Estrictos e incisivos en sus interrogatorios, rigurosos en sus resoluciones y escritos, tenaces en sus investigaciones y cercanos en el trato, ambos han compartido interminables jornadas de declaraciones y registros.

A sus espaldas quedan las cerca de 23 horas que duró la primera comparecencia de Urdangarin e interrogatorios hasta las cinco de la madrugada como los llevados a cabo a los exaltos cargos del PP detenidos en agosto de 2009, cuando estalló el caso Palma Arena. También acumulan en su trayectoria registros intempestivos y, sobre todo, en plena Nochebuena. Fue el 24 de diciembre de 2009, en el palacete del expresidente del Govern Jaume Matas. «Algo inconcebible», se lamentaba esa noche el entonces abogado del exministro, Rafael Perera.

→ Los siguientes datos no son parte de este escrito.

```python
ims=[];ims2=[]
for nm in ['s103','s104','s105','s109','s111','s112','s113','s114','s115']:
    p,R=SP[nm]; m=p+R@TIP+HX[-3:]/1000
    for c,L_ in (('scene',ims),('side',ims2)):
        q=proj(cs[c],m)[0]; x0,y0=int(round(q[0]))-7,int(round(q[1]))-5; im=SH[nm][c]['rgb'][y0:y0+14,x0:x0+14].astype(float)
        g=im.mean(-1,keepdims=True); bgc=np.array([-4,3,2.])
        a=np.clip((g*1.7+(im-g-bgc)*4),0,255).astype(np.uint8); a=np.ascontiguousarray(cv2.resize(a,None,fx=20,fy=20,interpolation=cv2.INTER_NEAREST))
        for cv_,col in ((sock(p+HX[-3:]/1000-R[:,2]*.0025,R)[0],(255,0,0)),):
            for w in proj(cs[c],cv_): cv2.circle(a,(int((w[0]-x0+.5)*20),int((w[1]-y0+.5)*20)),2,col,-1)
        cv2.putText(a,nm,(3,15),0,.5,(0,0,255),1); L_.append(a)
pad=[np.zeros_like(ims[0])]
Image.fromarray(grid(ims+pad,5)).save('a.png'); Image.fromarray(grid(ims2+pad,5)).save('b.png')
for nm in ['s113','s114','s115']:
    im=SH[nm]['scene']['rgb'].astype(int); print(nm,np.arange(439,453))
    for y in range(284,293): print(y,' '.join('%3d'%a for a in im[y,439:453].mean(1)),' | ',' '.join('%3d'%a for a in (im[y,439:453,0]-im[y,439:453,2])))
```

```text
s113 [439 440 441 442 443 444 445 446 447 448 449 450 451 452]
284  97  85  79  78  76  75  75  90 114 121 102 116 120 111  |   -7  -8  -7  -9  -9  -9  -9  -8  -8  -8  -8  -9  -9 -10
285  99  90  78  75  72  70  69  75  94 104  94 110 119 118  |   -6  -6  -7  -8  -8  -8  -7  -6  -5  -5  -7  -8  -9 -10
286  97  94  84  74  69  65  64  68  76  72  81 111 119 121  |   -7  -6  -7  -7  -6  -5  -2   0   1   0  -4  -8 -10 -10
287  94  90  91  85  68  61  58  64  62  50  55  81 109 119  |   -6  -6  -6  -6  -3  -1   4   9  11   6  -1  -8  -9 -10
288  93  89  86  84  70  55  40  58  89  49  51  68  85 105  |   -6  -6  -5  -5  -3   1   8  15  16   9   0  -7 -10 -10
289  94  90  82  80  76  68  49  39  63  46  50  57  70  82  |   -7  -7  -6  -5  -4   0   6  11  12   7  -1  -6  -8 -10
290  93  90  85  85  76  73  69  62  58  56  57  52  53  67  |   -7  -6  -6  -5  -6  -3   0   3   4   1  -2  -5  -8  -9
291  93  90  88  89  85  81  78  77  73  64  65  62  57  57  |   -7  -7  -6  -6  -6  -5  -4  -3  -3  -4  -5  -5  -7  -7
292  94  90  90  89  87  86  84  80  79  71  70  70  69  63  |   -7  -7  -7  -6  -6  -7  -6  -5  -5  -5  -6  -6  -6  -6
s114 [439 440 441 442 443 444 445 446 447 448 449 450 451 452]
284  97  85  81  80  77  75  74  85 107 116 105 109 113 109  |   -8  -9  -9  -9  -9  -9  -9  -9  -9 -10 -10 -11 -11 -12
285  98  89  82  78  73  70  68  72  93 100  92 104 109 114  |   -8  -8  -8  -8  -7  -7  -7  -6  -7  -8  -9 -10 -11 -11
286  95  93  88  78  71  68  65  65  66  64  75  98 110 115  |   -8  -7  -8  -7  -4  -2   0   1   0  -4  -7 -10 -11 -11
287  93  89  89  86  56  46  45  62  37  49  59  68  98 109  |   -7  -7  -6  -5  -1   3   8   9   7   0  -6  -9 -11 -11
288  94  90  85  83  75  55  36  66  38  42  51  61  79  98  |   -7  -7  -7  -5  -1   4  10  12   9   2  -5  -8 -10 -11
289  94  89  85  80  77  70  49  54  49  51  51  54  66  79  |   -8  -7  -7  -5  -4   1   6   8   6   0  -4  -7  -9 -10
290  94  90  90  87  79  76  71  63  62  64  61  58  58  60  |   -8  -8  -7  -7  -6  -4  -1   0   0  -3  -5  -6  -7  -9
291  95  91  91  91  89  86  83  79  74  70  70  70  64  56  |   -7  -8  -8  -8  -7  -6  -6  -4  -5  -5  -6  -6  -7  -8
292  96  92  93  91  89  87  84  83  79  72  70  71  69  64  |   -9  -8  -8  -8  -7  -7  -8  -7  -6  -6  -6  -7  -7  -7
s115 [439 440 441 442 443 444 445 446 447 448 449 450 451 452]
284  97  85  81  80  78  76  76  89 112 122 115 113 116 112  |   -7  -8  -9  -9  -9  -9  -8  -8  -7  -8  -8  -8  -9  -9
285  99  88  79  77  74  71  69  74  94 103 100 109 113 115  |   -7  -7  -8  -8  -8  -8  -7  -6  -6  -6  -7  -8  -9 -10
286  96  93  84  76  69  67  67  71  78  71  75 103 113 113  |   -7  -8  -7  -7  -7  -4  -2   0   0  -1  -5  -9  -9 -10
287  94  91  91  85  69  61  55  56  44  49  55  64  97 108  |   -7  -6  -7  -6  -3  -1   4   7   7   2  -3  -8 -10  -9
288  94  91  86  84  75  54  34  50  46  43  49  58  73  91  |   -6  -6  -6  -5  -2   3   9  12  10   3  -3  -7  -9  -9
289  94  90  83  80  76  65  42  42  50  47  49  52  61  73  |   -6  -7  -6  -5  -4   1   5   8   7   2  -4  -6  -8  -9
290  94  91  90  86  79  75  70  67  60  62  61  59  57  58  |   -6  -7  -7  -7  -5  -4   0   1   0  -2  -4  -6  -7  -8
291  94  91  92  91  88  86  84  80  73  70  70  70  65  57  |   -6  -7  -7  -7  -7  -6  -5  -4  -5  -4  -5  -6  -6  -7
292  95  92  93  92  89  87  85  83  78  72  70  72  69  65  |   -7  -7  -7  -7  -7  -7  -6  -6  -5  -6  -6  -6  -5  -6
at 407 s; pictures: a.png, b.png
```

Ante sí han tenido al propio Matas, la primera vez durante una declaración que duró dos días, a varios de sus exconsellers, al arquitecto Santiago Calatrava, a la alcaldesa de Valencia, Rita Barberá, al asesor externo de la Casa Real y Conde de Fontao, José Manuel Romero, al secretario personal de las Infantas, Carlos García Revenga y, en dos ocasiones, a Iñaki Urdangarin. La próxima cita la tienen con la Infanta.

Castro, quien recaló en Mallorca en 1985, ingresó, por oposición, en la carrera judicial en 1976. Sirvió en juzgados de Dos Hermanas o Lanzarote hasta que llegó a la isla con destino al Juzgado de lo Social número 2 de Palma. Fue en 1990 cuando le nombraron titular del Juzgado de Instrucción número 3, en el que permanece desde entonces.

Por su parte, Horrach, quien procede del Centro de Estudios Judiciales, fue nombrado por Orden Ministerial del 10 de marzo de 1993 Abogado Fiscal de la Adscripción Permanente de Ibiza. En 1994 fue nombrado en la Fiscalía del Tribunal Superior de Justicia de Baleares, donde tomó posesión el 15 de julio de ese año. Se encuentra en el puesto 821 del escalafón de la carrera fiscal.